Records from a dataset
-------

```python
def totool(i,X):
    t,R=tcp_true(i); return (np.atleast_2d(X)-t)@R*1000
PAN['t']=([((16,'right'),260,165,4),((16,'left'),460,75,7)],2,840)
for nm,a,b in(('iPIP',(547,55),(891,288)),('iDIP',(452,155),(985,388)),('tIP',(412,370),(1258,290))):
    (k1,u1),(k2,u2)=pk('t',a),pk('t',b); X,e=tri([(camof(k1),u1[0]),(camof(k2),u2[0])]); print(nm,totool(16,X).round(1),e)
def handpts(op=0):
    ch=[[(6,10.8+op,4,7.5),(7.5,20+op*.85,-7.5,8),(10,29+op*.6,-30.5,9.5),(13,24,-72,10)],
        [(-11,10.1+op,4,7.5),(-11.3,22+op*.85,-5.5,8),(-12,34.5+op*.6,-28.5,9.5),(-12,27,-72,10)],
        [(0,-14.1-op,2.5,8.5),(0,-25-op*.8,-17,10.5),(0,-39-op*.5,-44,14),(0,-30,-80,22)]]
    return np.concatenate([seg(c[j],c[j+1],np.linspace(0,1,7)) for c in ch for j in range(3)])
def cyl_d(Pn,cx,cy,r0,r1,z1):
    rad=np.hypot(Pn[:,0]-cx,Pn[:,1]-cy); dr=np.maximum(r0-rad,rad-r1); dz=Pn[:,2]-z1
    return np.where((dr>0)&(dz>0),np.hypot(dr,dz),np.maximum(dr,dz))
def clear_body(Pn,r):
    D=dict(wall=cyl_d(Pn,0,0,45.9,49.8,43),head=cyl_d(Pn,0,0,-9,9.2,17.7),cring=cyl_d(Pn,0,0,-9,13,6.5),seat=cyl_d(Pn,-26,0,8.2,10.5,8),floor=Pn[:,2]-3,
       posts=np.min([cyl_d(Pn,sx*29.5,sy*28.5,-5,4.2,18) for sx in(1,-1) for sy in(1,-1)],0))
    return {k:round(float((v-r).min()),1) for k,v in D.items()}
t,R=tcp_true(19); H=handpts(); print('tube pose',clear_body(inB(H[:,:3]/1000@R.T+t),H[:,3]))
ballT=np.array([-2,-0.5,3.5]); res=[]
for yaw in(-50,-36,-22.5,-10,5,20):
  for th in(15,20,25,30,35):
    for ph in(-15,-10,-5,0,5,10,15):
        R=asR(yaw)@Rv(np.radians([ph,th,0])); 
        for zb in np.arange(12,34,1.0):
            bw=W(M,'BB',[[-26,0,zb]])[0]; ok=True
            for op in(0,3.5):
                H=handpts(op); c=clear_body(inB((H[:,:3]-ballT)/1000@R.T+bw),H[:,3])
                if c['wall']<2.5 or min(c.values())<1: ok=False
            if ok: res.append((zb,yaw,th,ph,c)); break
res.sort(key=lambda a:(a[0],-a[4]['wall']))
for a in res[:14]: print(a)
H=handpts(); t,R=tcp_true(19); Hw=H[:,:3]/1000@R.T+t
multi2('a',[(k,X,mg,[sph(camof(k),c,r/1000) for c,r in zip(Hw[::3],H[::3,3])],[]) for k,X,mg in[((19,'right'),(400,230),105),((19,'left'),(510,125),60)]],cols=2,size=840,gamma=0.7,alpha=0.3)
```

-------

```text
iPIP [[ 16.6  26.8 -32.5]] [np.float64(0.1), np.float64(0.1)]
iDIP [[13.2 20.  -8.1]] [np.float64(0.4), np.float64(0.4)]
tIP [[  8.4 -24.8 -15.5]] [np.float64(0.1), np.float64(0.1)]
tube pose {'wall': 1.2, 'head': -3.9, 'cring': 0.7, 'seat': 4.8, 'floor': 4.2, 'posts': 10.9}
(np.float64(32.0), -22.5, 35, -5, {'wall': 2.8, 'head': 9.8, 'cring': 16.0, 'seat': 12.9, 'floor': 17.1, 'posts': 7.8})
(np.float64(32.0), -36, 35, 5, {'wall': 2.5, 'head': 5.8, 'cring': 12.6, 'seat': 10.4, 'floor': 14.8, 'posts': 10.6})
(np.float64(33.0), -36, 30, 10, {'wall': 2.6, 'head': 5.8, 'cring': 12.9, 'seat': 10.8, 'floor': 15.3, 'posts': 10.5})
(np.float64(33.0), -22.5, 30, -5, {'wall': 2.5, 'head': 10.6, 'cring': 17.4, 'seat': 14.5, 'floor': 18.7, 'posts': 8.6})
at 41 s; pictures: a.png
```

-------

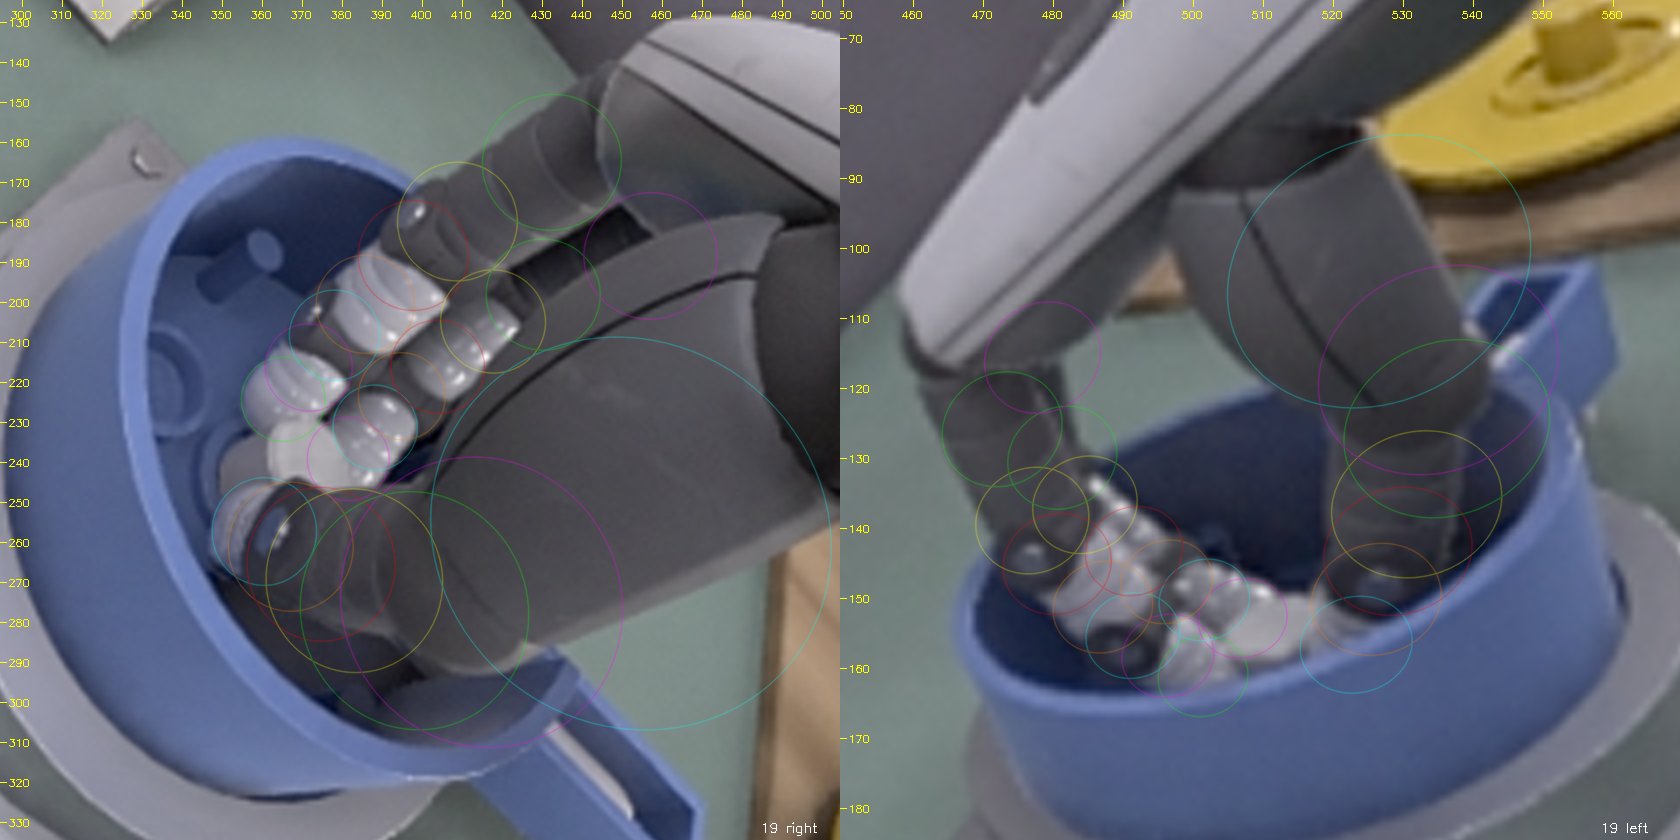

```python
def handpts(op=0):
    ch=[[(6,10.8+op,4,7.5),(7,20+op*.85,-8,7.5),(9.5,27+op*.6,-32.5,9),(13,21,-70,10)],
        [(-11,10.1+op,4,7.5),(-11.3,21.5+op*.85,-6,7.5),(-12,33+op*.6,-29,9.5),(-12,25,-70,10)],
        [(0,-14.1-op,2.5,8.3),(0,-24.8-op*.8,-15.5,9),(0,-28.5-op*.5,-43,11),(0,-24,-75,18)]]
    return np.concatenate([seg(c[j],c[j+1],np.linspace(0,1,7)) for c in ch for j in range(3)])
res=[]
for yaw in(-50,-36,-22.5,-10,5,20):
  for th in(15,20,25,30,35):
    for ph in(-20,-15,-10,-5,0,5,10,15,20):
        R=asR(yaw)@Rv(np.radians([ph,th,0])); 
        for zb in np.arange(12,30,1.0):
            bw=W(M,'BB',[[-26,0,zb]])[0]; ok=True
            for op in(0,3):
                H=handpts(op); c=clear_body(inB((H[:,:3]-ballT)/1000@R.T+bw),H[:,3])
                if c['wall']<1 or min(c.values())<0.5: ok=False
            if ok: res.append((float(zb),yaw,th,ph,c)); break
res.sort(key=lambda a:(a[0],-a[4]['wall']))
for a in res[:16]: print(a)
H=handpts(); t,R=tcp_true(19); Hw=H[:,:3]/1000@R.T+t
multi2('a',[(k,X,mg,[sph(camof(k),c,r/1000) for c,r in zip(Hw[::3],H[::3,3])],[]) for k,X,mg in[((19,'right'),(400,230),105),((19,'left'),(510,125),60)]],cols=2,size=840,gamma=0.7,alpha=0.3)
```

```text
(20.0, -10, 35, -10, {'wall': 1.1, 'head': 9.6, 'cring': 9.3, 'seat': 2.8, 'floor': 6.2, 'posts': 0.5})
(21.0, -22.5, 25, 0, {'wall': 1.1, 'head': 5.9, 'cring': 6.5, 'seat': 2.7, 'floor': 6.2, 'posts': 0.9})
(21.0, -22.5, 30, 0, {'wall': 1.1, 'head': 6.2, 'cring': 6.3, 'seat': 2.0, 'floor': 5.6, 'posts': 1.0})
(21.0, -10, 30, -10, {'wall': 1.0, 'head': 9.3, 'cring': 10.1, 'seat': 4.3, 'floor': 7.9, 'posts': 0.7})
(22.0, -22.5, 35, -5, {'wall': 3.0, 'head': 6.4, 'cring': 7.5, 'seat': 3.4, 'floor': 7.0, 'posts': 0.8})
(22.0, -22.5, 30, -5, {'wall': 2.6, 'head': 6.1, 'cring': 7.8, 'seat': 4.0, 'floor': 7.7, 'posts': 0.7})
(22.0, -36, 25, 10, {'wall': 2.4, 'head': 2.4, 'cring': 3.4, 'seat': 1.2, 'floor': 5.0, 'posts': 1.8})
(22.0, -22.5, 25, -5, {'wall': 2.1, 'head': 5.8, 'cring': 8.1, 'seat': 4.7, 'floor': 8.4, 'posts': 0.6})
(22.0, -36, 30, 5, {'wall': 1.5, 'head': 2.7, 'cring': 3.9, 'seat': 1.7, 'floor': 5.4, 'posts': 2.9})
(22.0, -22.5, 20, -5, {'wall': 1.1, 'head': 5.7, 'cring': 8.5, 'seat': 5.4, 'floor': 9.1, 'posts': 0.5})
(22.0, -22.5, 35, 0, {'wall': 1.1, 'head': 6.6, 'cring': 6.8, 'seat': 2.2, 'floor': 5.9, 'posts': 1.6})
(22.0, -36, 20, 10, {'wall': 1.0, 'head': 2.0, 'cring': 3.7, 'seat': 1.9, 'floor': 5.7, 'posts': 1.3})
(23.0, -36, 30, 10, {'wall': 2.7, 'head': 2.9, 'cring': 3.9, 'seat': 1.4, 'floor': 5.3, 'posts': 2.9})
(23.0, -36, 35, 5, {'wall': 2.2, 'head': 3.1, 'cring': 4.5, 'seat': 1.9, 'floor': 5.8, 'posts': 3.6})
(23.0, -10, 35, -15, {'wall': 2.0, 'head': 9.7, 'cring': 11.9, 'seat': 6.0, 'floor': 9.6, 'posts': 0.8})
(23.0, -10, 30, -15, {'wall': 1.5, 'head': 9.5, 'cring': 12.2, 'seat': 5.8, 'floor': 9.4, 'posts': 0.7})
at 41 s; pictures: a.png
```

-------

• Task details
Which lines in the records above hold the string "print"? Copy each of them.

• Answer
    (k1,u1),(k2,u2)=pk('t',a),pk('t',b); X,e=tri([(camof(k1),u1[0]),(camof(k2),u2[0])]); print(nm,totool(16,X).round(1),e)
t,R=tcp_true(19); H=handpts(); print('tube pose',clear_body(inB(H[:,:3]/1000@R.T+t),H[:,3]))
for a in res[:14]: print(a)
for a in res[:16]: print(a)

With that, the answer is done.